New York Daily Photo Analytics

Friday, July 30, 2010

We Read at Night


I have been to some of those places so dark at night that you can not see your own hand. I don't like those places. I will confess that after living in New York City most of my life, I am somewhat afraid of the dark because I don't really know what it is anymore. A case of Fear of the Unknown.

I have read about the health benefits of sleeping in total darkness. I am sure it is healthier, but I find greater comfort with light. I can sleep in well lit rooms, a bedroom at night without shades drawn, at the beach, or on park benches during the day. It's much easier to see anyone sneaking up on you, and vampires hate the light.

Although there are conveniences of living in a place where it is well lit at night, this plethora of illumination is light pollution, and it is a well documented problem worldwide, particularly in urban areas like New York City. The Dark-Sky Association (IDA) defines light pollution as any adverse effect of artificial light, including sky glow, glare, light trespass, light clutter, decreased visibility at night, and energy waste.

Links have been found between light pollution and cancer, increase in blood pressure, alertness and mood. Sleep and circadian disruption, along with melatonin suppression, may have long term health risks. In a larger sphere, ecosystems are disrupted. On March 26th, 2009, I wrote of the effect on our fine feathered friends in Birds Sing at Night.

We grow accustomed to the everlasting light of the city. In most areas, it is easy to read at any hour of the night in the parks or on the streets. Bill Hayes, a writer for the New York Times, in a piece called "Insomniac City," describes a phenomenon he discovered - people who took to the parks on summer nights to read all manner of printed materials - books, newspapers, novels and poetry.
On summer trips when I have vacationed in rural areas, I found a flashlight a necessary tool to carry at night. In the city, I use my flashlight during the day to find that lost item that has rolled under a desk and rarely to illuminate my way at night.

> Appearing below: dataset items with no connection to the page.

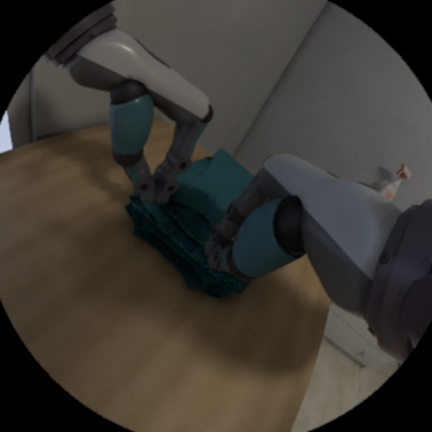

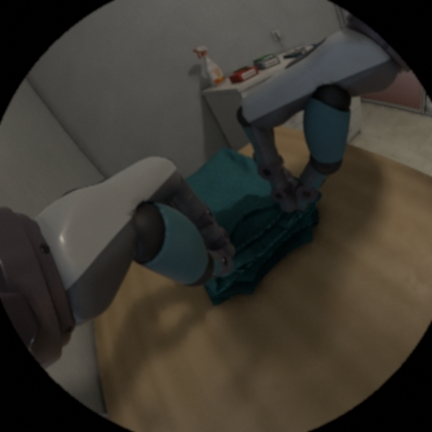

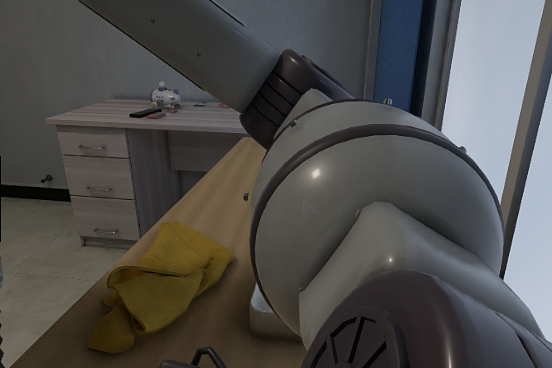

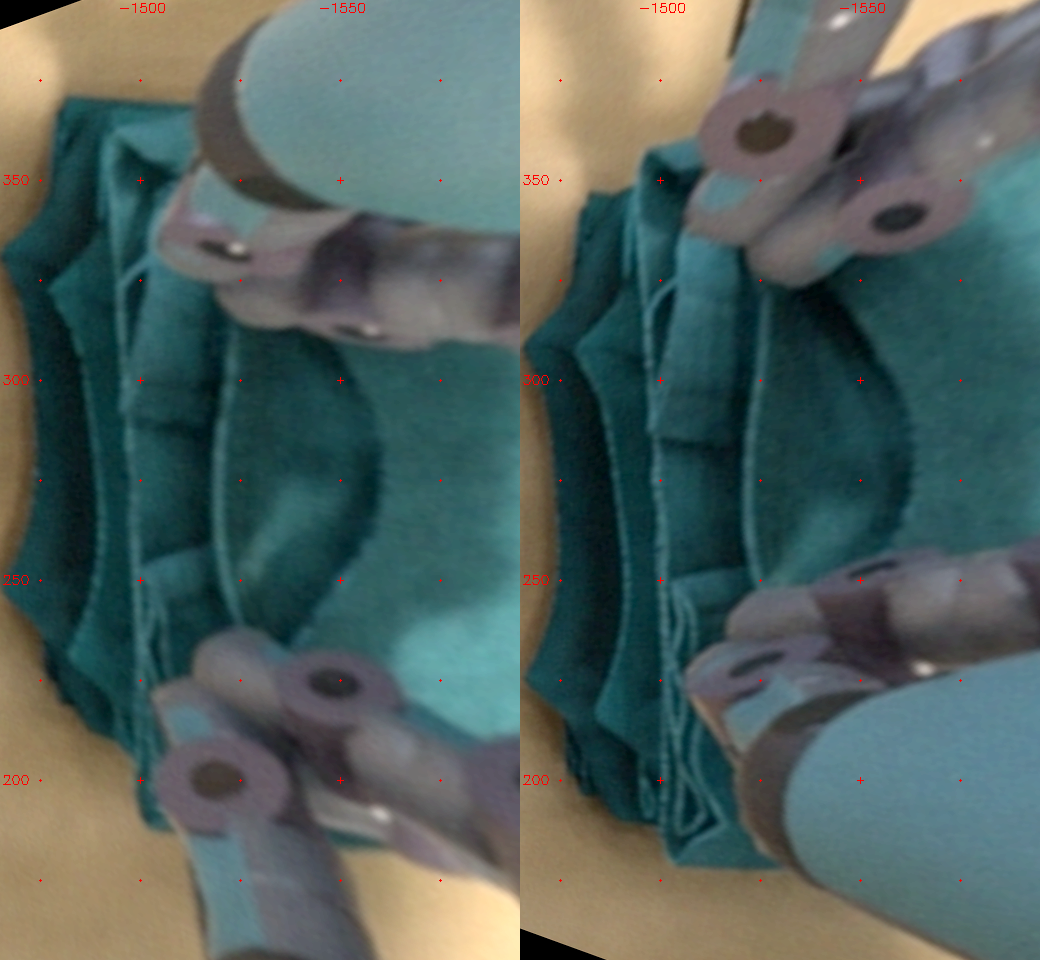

In a city that never sleeps and where everything is illuminated, birds sing and we read at night...

7 comments:

Terry B, Blue Kitchen said...

It's not the vampires that trouble me in total darkness, Brian. It's claustrophobia. If I can't see anything, I have no sense of there being open space around me. Once when we camped in a forest, I had to arrange myself in the tent so that I could see a tiny sliver of the night sky through an open tent flap before I could settle down and go to sleep. A great post and wonderfully evocative photos.

Ron said...

Hi! Just found your blog and lovin' it!

I live Philadelphia, but have also lived in NYC for 5 years. For me, there is no other city in the world like it. And your awesome photos prove it. NYC...ROCKS!

Thanks for sharing!

I'll be back!

Anonymous said...

The same thing can actually be said about noise pollution. Here in Estonia where I live, we have huge forests covering around 50% of the whole country. The forests are quiet places (compared to cities) and they actually brought a class of Japanese students here for vacation. Well, the Japanese were so accustomed to white noise that during the first few days they experience stress, fear and confusion because it was so quiet in the forest. In a few days, they got used to it, but it was quite a shock to the observers. In any case, this brings us back to the melatonin production decrease you were citing. Melatonin is the chemical responsible for sleep regulation. According to recent statistics, around 10% of the entire US population takes melatonin supplements in one form or another (melatonin is OTC in the US, unlike the EU). Talk about sleep disorders. I know all this because I've been having sleep disorders myself.

Love your blog.
Greeting from a NY-lover from Estonia.

Terry B, Blue Kitchen said...

Oh, and I read the Bill Hayes piece. Thanks for that too.

Oakland Daily Photo said...

So, I'm assuming the photos were taken with ambient light. Please tell me you had to push the ISO though. Otherwise, I'd have to be one of those folks with blackout curtains.

Steffe said...

Luckily I am yet to meet a Vampire. I prefer sleeping in the dark and have never been able to fall asleep on a park bench.

Mary P. said...

I too have sleep difficulties. Without sound (radio, TV on low) I almost CANNOT sleep, which drives my husband nuts!